Остров Сахалин - Эдуард Веркин
Шрифт:
Интервал:
Закладка:
Корабли ушли в море, и город опустел почти наполовину; дома, наиболее удаленные от порта, стояли брошенными, со сломанными дверями и разбитыми окнами. А потом явились течения. Отравленные воды приносили из океана туши мертвых китов, ржавые сухогрузы и танкеры, острова дохлых рыб и мусора, разложившихся гигантских кальмаров и скелеты зубастых глубинных тварей. Я вырос в годы течений.

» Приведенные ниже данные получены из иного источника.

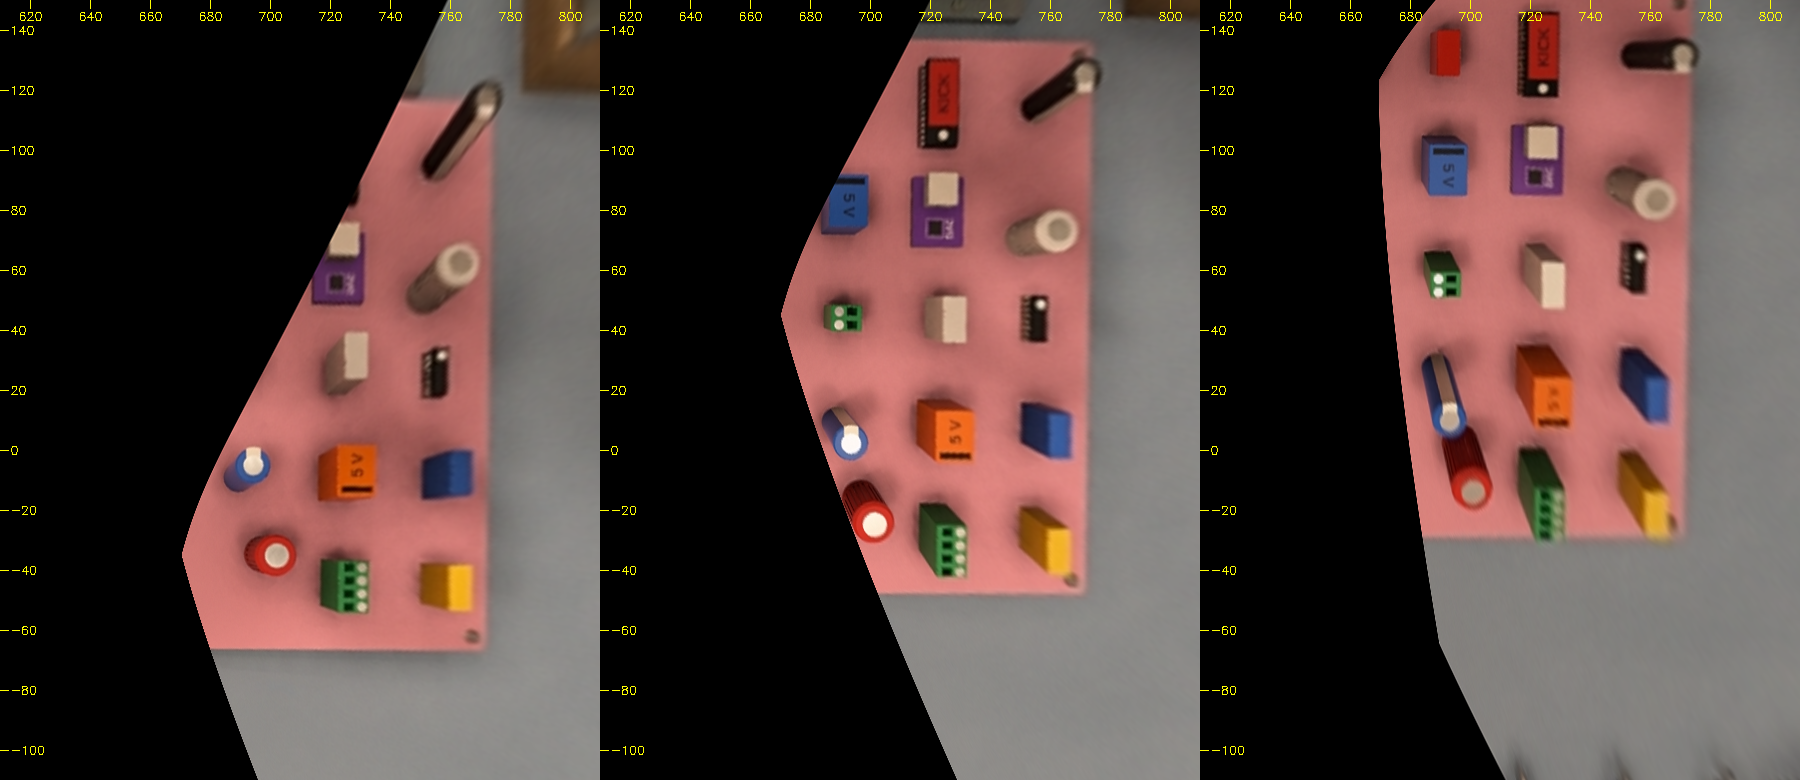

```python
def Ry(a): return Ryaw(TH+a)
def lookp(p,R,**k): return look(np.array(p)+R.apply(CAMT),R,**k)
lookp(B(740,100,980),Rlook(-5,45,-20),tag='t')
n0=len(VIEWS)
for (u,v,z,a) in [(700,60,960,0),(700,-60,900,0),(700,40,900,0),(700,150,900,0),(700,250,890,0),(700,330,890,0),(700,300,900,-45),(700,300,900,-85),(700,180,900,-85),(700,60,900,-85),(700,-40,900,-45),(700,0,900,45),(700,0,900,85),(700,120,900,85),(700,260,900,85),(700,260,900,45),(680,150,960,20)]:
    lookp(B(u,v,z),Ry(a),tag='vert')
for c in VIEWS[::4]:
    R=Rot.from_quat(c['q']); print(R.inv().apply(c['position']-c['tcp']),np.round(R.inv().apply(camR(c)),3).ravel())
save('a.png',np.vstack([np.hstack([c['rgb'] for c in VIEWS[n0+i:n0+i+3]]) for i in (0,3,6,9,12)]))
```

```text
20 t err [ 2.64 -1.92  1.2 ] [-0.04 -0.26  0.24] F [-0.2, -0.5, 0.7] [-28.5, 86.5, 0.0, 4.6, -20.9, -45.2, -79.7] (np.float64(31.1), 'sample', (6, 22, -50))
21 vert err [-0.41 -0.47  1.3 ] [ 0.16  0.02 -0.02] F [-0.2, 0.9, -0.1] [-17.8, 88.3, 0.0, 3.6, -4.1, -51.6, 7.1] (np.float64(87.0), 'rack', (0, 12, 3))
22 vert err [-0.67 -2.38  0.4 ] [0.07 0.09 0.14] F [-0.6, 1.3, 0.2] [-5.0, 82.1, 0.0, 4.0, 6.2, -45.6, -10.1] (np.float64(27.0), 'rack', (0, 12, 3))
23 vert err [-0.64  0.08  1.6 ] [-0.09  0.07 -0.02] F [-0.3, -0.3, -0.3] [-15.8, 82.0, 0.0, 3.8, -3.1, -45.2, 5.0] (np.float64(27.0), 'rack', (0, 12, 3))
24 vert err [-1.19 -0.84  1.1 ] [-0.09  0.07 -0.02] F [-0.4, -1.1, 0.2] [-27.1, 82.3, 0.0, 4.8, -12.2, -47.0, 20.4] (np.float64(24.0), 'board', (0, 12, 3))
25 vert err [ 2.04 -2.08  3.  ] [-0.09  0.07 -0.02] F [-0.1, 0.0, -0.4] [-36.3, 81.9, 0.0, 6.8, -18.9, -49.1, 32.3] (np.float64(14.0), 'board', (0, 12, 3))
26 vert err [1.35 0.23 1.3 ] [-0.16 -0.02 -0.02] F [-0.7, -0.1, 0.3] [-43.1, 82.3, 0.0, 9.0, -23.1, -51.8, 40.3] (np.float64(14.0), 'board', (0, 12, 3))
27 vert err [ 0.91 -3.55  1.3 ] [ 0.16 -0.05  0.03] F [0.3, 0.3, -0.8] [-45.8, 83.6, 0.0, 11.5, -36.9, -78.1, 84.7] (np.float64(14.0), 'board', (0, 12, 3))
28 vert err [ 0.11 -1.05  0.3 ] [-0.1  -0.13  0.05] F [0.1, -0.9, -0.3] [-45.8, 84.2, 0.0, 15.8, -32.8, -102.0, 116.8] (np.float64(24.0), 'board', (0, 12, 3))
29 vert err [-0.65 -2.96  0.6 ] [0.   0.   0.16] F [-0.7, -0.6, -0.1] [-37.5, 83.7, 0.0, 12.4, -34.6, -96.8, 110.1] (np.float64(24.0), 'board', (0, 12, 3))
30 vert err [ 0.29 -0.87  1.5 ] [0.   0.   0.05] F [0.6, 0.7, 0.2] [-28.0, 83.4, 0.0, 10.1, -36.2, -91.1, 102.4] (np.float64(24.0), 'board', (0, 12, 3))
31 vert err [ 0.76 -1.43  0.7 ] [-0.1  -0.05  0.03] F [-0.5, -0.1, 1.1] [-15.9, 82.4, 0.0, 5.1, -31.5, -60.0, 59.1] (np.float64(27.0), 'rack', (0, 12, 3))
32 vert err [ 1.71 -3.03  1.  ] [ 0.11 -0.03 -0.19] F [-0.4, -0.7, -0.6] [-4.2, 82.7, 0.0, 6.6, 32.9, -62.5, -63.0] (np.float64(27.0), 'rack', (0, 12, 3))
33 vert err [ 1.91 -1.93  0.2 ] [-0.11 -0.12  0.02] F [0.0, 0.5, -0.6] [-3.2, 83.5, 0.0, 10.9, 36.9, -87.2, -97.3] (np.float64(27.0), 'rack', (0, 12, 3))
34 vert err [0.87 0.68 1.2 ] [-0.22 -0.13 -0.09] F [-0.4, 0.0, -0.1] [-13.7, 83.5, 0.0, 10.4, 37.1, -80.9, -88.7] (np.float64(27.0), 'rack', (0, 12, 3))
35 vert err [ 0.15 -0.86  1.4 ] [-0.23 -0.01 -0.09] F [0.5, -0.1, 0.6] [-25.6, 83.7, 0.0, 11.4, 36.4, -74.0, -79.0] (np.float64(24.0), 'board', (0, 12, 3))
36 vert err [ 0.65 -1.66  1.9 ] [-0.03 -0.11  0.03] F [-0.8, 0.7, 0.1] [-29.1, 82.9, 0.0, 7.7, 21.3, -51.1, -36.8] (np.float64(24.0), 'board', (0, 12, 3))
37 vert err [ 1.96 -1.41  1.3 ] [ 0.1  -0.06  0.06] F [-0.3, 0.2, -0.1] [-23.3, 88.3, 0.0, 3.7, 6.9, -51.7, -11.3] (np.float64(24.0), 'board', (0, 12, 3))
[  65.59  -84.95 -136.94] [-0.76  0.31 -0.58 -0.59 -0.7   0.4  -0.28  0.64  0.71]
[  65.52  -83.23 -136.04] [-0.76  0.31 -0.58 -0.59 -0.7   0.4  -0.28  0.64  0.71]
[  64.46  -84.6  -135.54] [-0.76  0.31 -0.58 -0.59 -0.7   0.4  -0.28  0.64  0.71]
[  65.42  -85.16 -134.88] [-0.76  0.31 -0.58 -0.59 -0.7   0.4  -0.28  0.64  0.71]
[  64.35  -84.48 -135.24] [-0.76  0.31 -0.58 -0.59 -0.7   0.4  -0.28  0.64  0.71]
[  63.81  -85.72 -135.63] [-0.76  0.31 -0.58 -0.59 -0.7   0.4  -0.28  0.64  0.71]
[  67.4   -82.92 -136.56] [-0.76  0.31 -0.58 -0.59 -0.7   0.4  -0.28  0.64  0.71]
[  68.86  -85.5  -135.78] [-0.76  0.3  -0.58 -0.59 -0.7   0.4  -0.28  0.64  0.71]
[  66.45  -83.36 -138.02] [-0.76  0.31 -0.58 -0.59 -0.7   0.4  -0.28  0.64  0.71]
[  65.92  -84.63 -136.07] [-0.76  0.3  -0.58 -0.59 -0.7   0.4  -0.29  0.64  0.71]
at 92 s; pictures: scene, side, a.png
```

Я просыпался раньше других и катил на велосипеде к морю, хотел успеть до рассвета занять место на высоком камне, чтобы удобней было ждать. Восток начинал сиять, вода наливалась золотом, и за минуту до восхода солнца на горизонте возникали фантомы. Порой это были города, возносившиеся шпилями к небу, порой панорамы давнишних сражений, в которых сшибались и горели парусные суда, а иногда образы небывалых огромных зверей, шагающих по уходящим к небу равнинам. Туши мертвых китов, остовы кораблей, острова дохлых рыб и мусора, разложившихся гигантских кальмаров и скелеты неведомых тварей, освещенные восходящим солнцем, проплывали мимо, течения волокли вдоль горизонта прекрасный умерший мир. Как в театре теней. Свое первое стихотворение я придумал, глядя на мертвого белого кита, плывущего кверху брюхом.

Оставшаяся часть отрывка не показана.